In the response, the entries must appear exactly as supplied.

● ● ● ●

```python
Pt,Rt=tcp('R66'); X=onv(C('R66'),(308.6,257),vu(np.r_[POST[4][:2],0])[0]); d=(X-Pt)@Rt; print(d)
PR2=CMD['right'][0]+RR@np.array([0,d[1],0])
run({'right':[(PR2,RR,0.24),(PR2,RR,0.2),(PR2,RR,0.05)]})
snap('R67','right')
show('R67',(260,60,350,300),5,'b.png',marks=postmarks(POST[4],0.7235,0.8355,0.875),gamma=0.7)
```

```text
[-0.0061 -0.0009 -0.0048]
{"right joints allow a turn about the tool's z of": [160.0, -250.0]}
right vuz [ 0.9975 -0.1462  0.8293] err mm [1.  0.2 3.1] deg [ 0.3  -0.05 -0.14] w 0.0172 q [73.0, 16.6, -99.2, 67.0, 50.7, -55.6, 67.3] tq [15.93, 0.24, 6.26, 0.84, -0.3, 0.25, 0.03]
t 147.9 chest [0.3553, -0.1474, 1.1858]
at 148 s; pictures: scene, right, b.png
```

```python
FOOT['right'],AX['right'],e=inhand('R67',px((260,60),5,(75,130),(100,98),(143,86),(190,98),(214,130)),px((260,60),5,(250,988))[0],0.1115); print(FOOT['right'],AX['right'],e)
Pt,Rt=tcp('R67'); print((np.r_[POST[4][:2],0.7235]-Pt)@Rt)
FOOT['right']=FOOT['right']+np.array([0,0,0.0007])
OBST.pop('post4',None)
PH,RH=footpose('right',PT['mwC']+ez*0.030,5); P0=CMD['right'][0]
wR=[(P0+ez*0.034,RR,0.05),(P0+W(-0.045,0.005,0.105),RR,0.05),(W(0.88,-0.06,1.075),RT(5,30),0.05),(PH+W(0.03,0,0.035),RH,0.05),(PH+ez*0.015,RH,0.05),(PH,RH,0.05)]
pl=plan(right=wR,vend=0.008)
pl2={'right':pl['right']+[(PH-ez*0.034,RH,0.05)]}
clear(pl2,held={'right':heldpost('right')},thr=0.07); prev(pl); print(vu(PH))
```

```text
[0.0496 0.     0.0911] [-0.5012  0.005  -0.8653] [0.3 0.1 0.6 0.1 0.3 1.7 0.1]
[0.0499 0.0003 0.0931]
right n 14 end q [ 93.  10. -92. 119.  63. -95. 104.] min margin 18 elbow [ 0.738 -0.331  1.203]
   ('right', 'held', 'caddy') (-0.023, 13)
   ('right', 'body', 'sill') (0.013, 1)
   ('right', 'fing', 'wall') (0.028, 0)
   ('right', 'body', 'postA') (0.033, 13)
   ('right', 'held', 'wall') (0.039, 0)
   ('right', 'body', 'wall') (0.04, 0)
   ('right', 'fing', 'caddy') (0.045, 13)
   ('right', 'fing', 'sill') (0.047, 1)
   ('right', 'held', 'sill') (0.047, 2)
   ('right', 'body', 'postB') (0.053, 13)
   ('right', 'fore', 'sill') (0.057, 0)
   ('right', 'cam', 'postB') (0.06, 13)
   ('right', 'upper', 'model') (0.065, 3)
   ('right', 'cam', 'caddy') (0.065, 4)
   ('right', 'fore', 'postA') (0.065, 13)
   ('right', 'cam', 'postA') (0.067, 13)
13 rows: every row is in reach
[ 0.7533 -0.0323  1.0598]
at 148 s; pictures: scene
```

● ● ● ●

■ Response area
```python
Pt,Rt=tcp('R66'); X=onv(C('R66'),(308.6,257),vu(np.r_[POST[4][:2],0])[0]); d=(X-Pt)@Rt; print(d)
PR2=CMD['right'][0]+RR@np.array([0,d[1],0])
run({'right':[(PR2,RR,0.24),(PR2,RR,0.2),(PR2,RR,0.05)]})
snap('R67','right')
show('R67',(260,60,350,300),5,'b.png',marks=postmarks(POST[4],0.7235,0.8355,0.875),gamma=0.7)
```

```text
[-0.0061 -0.0009 -0.0048]
{"right joints allow a turn about the tool's z of": [160.0, -250.0]}
right vuz [ 0.9975 -0.1462  0.8293] err mm [1.  0.2 3.1] deg [ 0.3  -0.05 -0.14] w 0.0172 q [73.0, 16.6, -99.2, 67.0, 50.7, -55.6, 67.3] tq [15.93, 0.24, 6.26, 0.84, -0.3, 0.25, 0.03]
t 147.9 chest [0.3553, -0.1474, 1.1858]
at 148 s; pictures: scene, right, b.png
```

```python
FOOT['right'],AX['right'],e=inhand('R67',px((260,60),5,(75,130),(100,98),(143,86),(190,98),(214,130)),px((260,60),5,(250,988))[0],0.1115); print(FOOT['right'],AX['right'],e)
Pt,Rt=tcp('R67'); print((np.r_[POST[4][:2],0.7235]-Pt)@Rt)
FOOT['right']=FOOT['right']+np.array([0,0,0.0007])
OBST.pop('post4',None)
PH,RH=footpose('right',PT['mwC']+ez*0.030,5); P0=CMD['right'][0]
wR=[(P0+ez*0.034,RR,0.05),(P0+W(-0.045,0.005,0.105),RR,0.05),(W(0.88,-0.06,1.075),RT(5,30),0.05),(PH+W(0.03,0,0.035),RH,0.05),(PH+ez*0.015,RH,0.05),(PH,RH,0.05)]
pl=plan(right=wR,vend=0.008)
pl2={'right':pl['right']+[(PH-ez*0.034,RH,0.05)]}
clear(pl2,held={'right':heldpost('right')},thr=0.07); prev(pl); print(vu(PH))
```

```text
[0.0496 0.     0.0911] [-0.5012  0.005  -0.8653] [0.3 0.1 0.6 0.1 0.3 1.7 0.1]
[0.0499 0.0003 0.0931]
right n 14 end q [ 93.  10. -92. 119.  63. -95. 104.] min margin 18 elbow [ 0.738 -0.331  1.203]
   ('right', 'held', 'caddy') (-0.023, 13)
   ('right', 'body', 'sill') (0.013, 1)
   ('right', 'fing', 'wall') (0.028, 0)
   ('right', 'body', 'postA') (0.033, 13)
   ('right', 'held', 'wall') (0.039, 0)
   ('right', 'body', 'wall') (0.04, 0)
   ('right', 'fing', 'caddy') (0.045, 13)
   ('right', 'fing', 'sill') (0.047, 1)
   ('right', 'held', 'sill') (0.047, 2)
   ('right', 'body', 'postB') (0.053, 13)
   ('right', 'fore', 'sill') (0.057, 0)
   ('right', 'cam', 'postB') (0.06, 13)
   ('right', 'upper', 'model') (0.065, 3)
   ('right', 'cam', 'caddy') (0.065, 4)
   ('right', 'fore', 'postA') (0.065, 13)
   ('right', 'cam', 'postA') (0.067, 13)
13 rows: every row is in reach
[ 0.7533 -0.0323  1.0598]
at 148 s; pictures: scene
```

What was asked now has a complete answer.